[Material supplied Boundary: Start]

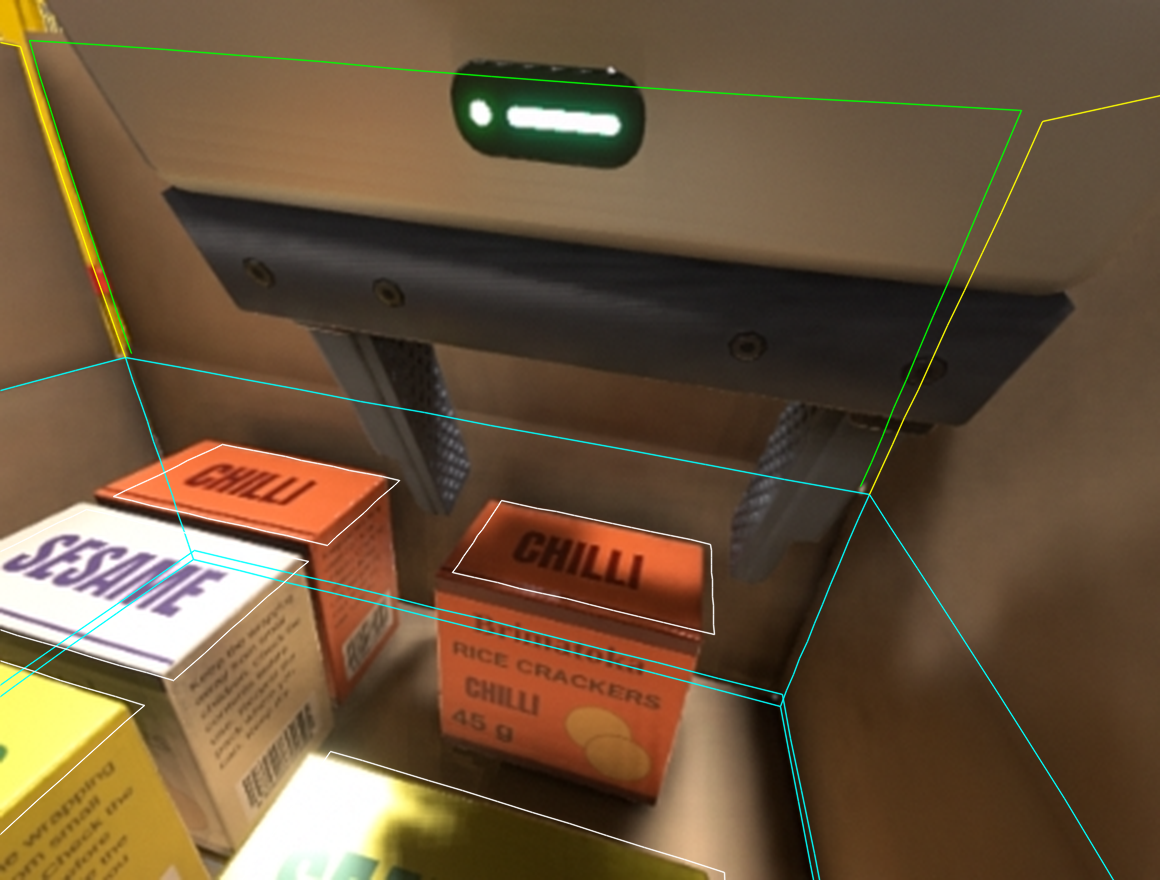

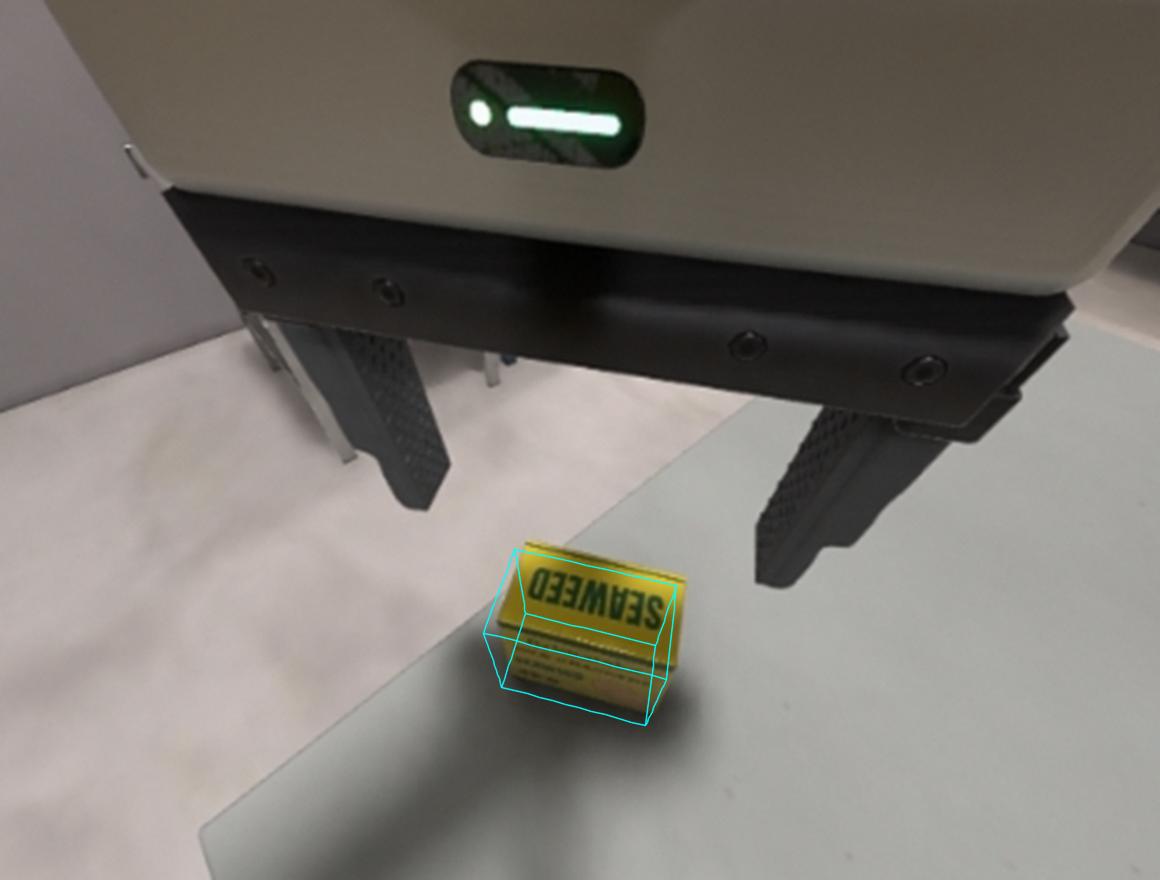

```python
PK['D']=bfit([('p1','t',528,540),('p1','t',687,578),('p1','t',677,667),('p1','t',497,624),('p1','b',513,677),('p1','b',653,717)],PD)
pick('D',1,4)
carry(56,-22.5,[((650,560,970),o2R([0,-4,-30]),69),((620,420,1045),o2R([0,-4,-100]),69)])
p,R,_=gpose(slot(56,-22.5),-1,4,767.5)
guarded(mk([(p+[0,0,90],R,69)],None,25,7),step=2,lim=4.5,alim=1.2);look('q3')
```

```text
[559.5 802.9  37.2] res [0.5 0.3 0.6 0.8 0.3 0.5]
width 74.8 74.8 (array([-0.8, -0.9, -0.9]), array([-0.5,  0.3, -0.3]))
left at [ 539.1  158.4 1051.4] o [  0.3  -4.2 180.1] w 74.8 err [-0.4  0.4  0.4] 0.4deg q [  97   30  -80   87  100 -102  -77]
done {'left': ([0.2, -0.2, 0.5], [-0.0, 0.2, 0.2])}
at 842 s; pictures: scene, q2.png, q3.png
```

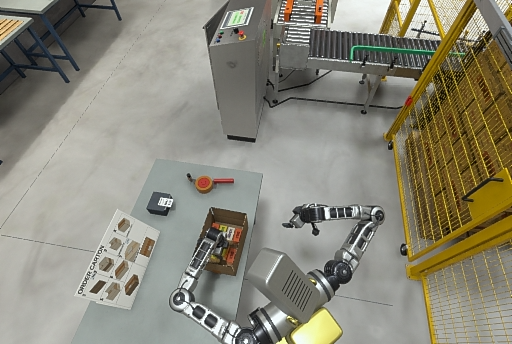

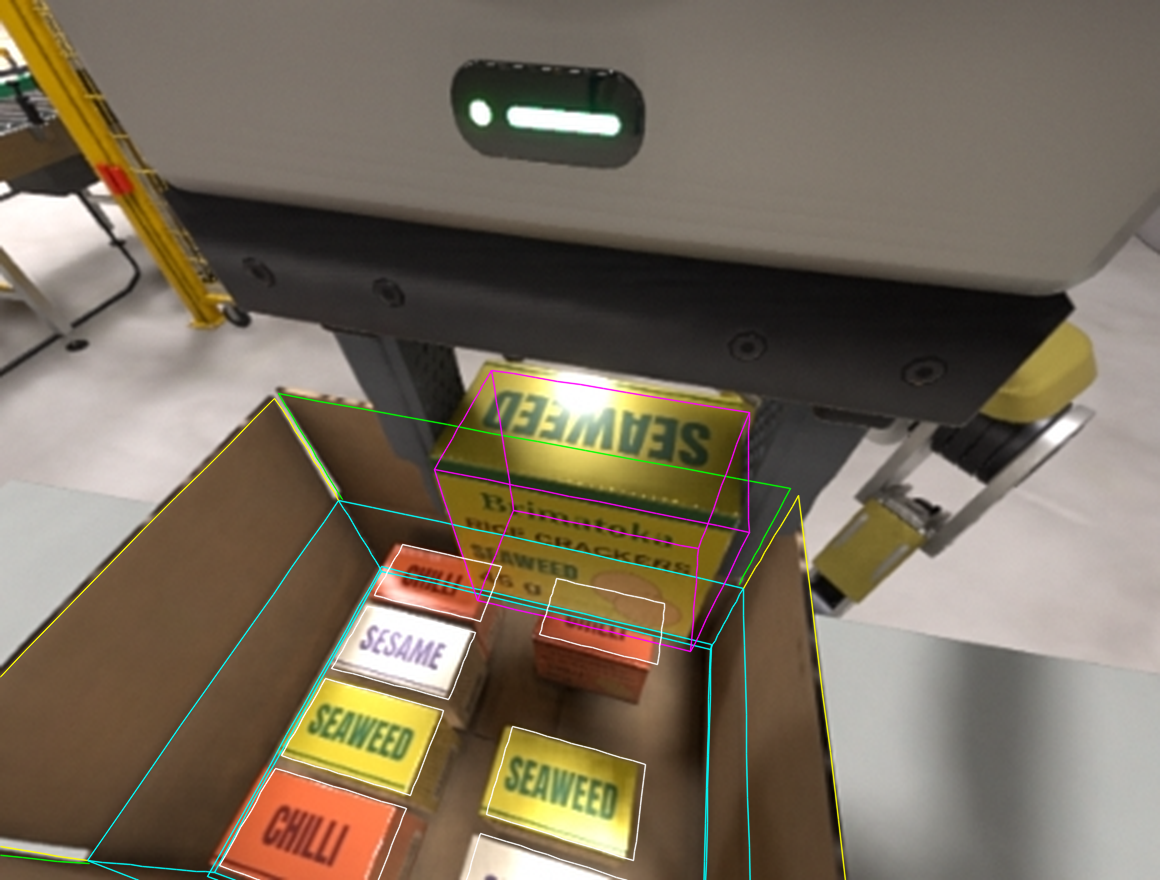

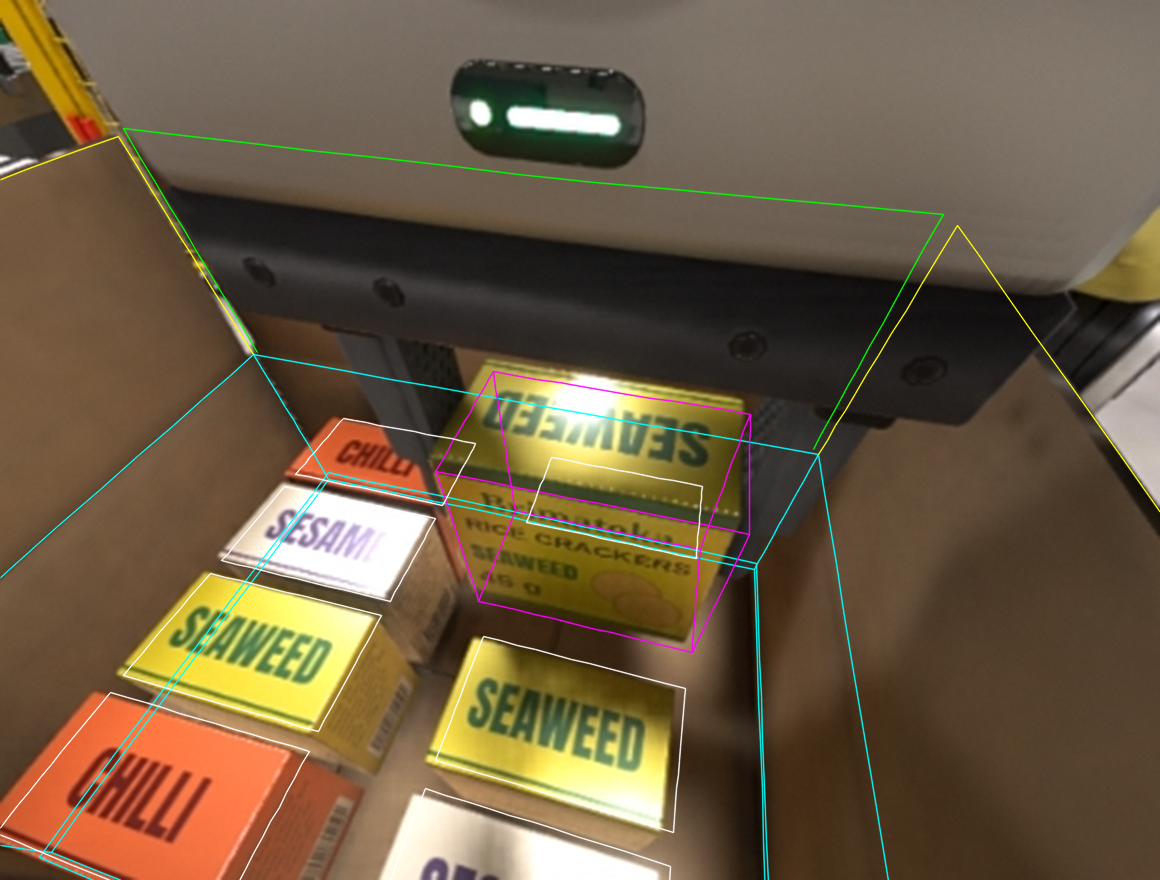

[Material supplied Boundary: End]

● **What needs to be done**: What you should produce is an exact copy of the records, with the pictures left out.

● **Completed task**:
```python
PK['D']=bfit([('p1','t',528,540),('p1','t',687,578),('p1','t',677,667),('p1','t',497,624),('p1','b',513,677),('p1','b',653,717)],PD)
pick('D',1,4)
carry(56,-22.5,[((650,560,970),o2R([0,-4,-30]),69),((620,420,1045),o2R([0,-4,-100]),69)])
p,R,_=gpose(slot(56,-22.5),-1,4,767.5)
guarded(mk([(p+[0,0,90],R,69)],None,25,7),step=2,lim=4.5,alim=1.2);look('q3')
```

```text
[559.5 802.9  37.2] res [0.5 0.3 0.6 0.8 0.3 0.5]
width 74.8 74.8 (array([-0.8, -0.9, -0.9]), array([-0.5,  0.3, -0.3]))
left at [ 539.1  158.4 1051.4] o [  0.3  -4.2 180.1] w 74.8 err [-0.4  0.4  0.4] 0.4deg q [  97   30  -80   87  100 -102  -77]
done {'left': ([0.2, -0.2, 0.5], [-0.0, 0.2, 0.2])}
at 842 s; pictures: scene, q2.png, q3.png
```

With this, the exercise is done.